ОБЖОРА также не обладает сколько-нибудь выразительными отличительными чертами, помимо болезненного стремления набить себе брюхо. Все его помыслы – только о жареной курице, неизвестно с какой такой радости притороченной к ветке на мачте. Как сверкает она, как лоснится! Встав на нижние ветки, он без труда достает до нее ножом. И все же при каждой его попытке отрезать кусочек манящего мяска, птичий зад изрыгает скабрезную брань. Лезвие вздрагивает в руке, и обжора испуганно опускает нож; ибо тушка, которая знает такие слова, отобьет аппетит у любого.
Безучастный к мучениям своего сотоварища ШУТ сидит, скорчившись на такелаже. Костлявый и тощий, этот профессиональный дурак повернулся спиной к честной компании и попивает себе винцо. Он весь – отрешенная безмятежность; подобная безучастность к мирской суете наблюдается у лошадей и ослов, погруженных в свои лошадиные или ослиные мысли. Обратите внимание на шутовской скипетр у него в руке – посох с навершием в виде маски. Маска – почти как зеркало, но нельстивое. Ибо, не в пример мягкой усмешке шута, маска смеется глумливо и злобно.
Что сказать о человеке, для которого дурость – ремесло? Который глупость свою напоказ выставляет, а мудрость держит при себе? Может быть, маска на посохе – ключ к пониманию его скрытой натуры? Или мы будем судить по наружности и примем как данность, что истинная уверенность в себе доступна лишь людям, которые не боятся напялить на себя дурацкий колпак? Шут – мудрец, а его шутовская маска – кривое зеркало в ярмарочном балагане, которое он выставляет перед Бытием.

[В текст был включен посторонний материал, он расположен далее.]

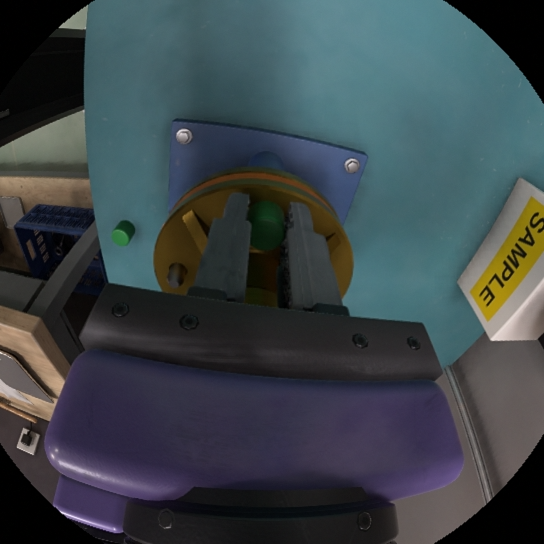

У ног шута стоит на коленях РАСКАЯВШИЙСЯ ПРОПОЙЦА. Он здесь не самая популярная личность: когда кто-то блюет, сие возбуждает в нас нежелательное сочувствие с оттенком гадливости, и мы стараемся держаться от него подальше, как от больного заразной болезнью. А нашему пропойце и вправду отчаянно плохо. В животе у него все бурлит; все колыхается и клокочет и изливается в рвотных позывах наружу. Это явно не морская болезнь, ибо причины и так очевидны. Корабль стоит неподвижно, то есть беднягу тошнит не от качки, а с перепою. Да, именно так. Наш раскаявшийся пропойца, этот Фауст от алкоголя, уже достиг полуночи в сделке с дьяволом. Даже волосы у него, как больные – сальные и свалявшиеся. Судорожно вцепившись в канат, он перегибается через борт. Ему уже нечем тошнить, и все же ему удается выдавить из себя очередную порцию.
Отрава сидит у него внутри, и от нее надо очиститься.

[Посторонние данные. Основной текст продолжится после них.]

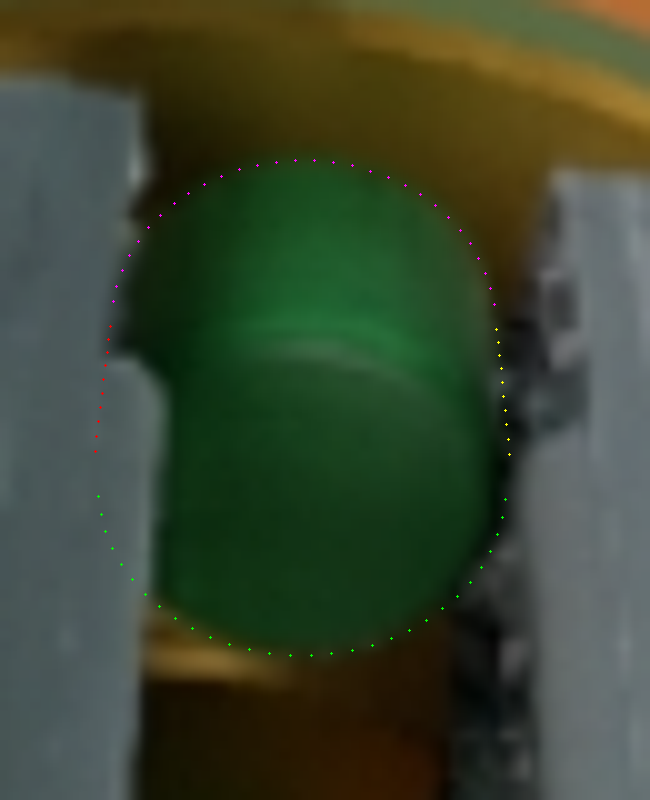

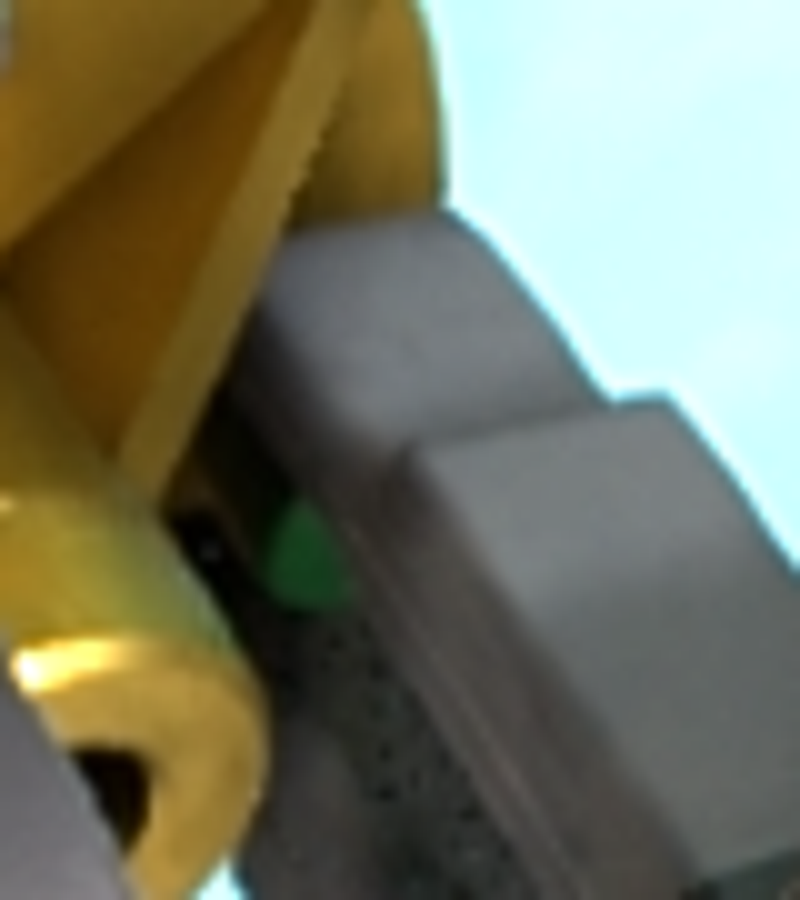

Песня МОНАШКИ – приятное отдохновение от шумного блёва пропойцы. Ее почти блюзовые вибрато звучат чересчур сладострастно для григорианской монодии. И где она научилась играть на лютне? Ее пальцы импровизируют, выдают замысловатые вариации, украшают мелодию витиеватым узором, подобно розам-виньеткам в Часослове.
Кошачий концерт горлопанов не беспокоит монашку. Она знает, что ухо Господне всегда открыто, и Он отделит зерна подлинной песни от плевел нескладного ора. Может быть, ее пылкое рвение есть старание во славу Божью? Годы смиренного умерщвления плоти притупили порывы тела; да, да. Она вся – образец добродетели. Она никому не откажет в помощи – никому, кто нуждается в утешении и стремится к спасению души. Она никого не прогонит со своего гипотетического Рога. Ее милосердие воистину безгранично. Да, она истово молится за мирян, слабых плотью, хотя и знает в душе, что на их спасение надежды нет.